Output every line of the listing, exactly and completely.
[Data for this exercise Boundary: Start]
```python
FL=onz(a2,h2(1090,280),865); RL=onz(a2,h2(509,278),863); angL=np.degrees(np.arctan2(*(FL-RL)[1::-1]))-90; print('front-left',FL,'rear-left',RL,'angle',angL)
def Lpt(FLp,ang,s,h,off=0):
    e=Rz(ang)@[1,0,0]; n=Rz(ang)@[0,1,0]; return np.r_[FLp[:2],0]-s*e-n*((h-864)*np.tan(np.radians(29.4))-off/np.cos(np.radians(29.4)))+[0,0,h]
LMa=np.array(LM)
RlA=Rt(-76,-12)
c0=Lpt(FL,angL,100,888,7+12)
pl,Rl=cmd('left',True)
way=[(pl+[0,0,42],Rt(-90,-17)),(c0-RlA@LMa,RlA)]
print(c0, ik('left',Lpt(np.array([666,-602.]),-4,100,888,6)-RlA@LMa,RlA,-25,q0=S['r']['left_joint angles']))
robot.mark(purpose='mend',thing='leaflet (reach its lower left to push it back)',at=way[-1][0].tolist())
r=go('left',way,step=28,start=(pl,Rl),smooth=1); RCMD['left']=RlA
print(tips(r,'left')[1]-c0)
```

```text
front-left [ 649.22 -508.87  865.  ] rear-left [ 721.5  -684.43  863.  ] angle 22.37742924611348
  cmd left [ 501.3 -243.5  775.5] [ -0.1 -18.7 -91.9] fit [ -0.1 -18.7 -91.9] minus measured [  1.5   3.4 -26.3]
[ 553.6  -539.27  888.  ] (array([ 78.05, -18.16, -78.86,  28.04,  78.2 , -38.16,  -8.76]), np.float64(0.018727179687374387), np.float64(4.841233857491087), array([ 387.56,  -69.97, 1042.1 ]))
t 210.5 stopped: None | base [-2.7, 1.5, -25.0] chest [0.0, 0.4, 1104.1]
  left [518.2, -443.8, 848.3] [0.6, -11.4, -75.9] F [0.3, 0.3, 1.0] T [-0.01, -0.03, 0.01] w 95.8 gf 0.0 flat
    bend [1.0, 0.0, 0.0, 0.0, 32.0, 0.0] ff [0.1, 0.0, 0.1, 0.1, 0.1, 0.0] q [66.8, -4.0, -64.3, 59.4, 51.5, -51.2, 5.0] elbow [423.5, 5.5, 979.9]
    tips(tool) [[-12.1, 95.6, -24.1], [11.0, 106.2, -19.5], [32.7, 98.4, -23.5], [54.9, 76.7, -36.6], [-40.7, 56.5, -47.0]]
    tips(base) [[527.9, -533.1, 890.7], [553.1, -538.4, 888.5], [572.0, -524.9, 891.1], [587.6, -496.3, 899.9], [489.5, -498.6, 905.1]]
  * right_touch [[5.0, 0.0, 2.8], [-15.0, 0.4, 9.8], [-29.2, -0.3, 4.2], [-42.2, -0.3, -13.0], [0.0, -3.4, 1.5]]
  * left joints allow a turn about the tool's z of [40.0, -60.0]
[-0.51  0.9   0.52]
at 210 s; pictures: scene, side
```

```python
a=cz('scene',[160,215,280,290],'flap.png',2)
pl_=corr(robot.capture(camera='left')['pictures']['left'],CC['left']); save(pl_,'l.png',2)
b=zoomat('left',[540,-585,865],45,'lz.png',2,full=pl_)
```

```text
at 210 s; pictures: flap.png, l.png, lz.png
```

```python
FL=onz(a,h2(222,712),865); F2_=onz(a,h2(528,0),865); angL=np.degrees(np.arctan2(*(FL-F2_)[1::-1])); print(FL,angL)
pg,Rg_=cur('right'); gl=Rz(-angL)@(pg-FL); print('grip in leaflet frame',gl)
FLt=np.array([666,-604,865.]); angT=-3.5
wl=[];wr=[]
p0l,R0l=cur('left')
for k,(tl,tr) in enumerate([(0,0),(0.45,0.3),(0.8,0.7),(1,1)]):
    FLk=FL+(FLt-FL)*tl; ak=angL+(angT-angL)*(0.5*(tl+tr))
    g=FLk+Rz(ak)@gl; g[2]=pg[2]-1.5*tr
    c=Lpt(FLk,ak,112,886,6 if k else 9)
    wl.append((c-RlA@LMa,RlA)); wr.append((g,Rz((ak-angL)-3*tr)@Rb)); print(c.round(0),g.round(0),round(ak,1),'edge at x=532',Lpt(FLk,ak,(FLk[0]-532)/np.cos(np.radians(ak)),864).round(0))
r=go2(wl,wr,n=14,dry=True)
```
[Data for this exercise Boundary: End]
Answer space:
```python
FL=onz(a2,h2(1090,280),865); RL=onz(a2,h2(509,278),863); angL=np.degrees(np.arctan2(*(FL-RL)[1::-1]))-90; print('front-left',FL,'rear-left',RL,'angle',angL)
def Lpt(FLp,ang,s,h,off=0):
    e=Rz(ang)@[1,0,0]; n=Rz(ang)@[0,1,0]; return np.r_[FLp[:2],0]-s*e-n*((h-864)*np.tan(np.radians(29.4))-off/np.cos(np.radians(29.4)))+[0,0,h]
LMa=np.array(LM)
RlA=Rt(-76,-12)
c0=Lpt(FL,angL,100,888,7+12)
pl,Rl=cmd('left',True)
way=[(pl+[0,0,42],Rt(-90,-17)),(c0-RlA@LMa,RlA)]
print(c0, ik('left',Lpt(np.array([666,-602.]),-4,100,888,6)-RlA@LMa,RlA,-25,q0=S['r']['left_joint angles']))
robot.mark(purpose='mend',thing='leaflet (reach its lower left to push it back)',at=way[-1][0].tolist())
r=go('left',way,step=28,start=(pl,Rl),smooth=1); RCMD['left']=RlA
print(tips(r,'left')[1]-c0)
```

```text
front-left [ 649.22 -508.87  865.  ] rear-left [ 721.5  -684.43  863.  ] angle 22.37742924611348
  cmd left [ 501.3 -243.5  775.5] [ -0.1 -18.7 -91.9] fit [ -0.1 -18.7 -91.9] minus measured [  1.5   3.4 -26.3]
[ 553.6  -539.27  888.  ] (array([ 78.05, -18.16, -78.86,  28.04,  78.2 , -38.16,  -8.76]), np.float64(0.018727179687374387), np.float64(4.841233857491087), array([ 387.56,  -69.97, 1042.1 ]))
t 210.5 stopped: None | base [-2.7, 1.5, -25.0] chest [0.0, 0.4, 1104.1]
  left [518.2, -443.8, 848.3] [0.6, -11.4, -75.9] F [0.3, 0.3, 1.0] T [-0.01, -0.03, 0.01] w 95.8 gf 0.0 flat
    bend [1.0, 0.0, 0.0, 0.0, 32.0, 0.0] ff [0.1, 0.0, 0.1, 0.1, 0.1, 0.0] q [66.8, -4.0, -64.3, 59.4, 51.5, -51.2, 5.0] elbow [423.5, 5.5, 979.9]
    tips(tool) [[-12.1, 95.6, -24.1], [11.0, 106.2, -19.5], [32.7, 98.4, -23.5], [54.9, 76.7, -36.6], [-40.7, 56.5, -47.0]]
    tips(base) [[527.9, -533.1, 890.7], [553.1, -538.4, 888.5], [572.0, -524.9, 891.1], [587.6, -496.3, 899.9], [489.5, -498.6, 905.1]]
  * right_touch [[5.0, 0.0, 2.8], [-15.0, 0.4, 9.8], [-29.2, -0.3, 4.2], [-42.2, -0.3, -13.0], [0.0, -3.4, 1.5]]
  * left joints allow a turn about the tool's z of [40.0, -60.0]
[-0.51  0.9   0.52]
at 210 s; pictures: scene, side
```

```python
a=cz('scene',[160,215,280,290],'flap.png',2)
pl_=corr(robot.capture(camera='left')['pictures']['left'],CC['left']); save(pl_,'l.png',2)
b=zoomat('left',[540,-585,865],45,'lz.png',2,full=pl_)
```

```text
at 210 s; pictures: flap.png, l.png, lz.png
```

```python
FL=onz(a,h2(222,712),865); F2_=onz(a,h2(528,0),865); angL=np.degrees(np.arctan2(*(FL-F2_)[1::-1])); print(FL,angL)
pg,Rg_=cur('right'); gl=Rz(-angL)@(pg-FL); print('grip in leaflet frame',gl)
FLt=np.array([666,-604,865.]); angT=-3.5
wl=[];wr=[]
p0l,R0l=cur('left')
for k,(tl,tr) in enumerate([(0,0),(0.45,0.3),(0.8,0.7),(1,1)]):
    FLk=FL+(FLt-FL)*tl; ak=angL+(angT-angL)*(0.5*(tl+tr))
    g=FLk+Rz(ak)@gl; g[2]=pg[2]-1.5*tr
    c=Lpt(FLk,ak,112,886,6 if k else 9)
    wl.append((c-RlA@LMa,RlA)); wr.append((g,Rz((ak-angL)-3*tr)@Rb)); print(c.round(0),g.round(0),round(ak,1),'edge at x=532',Lpt(FLk,ak,(FLk[0]-532)/np.cos(np.radians(ak)),864).round(0))
r=go2(wl,wr,n=14,dry=True)
```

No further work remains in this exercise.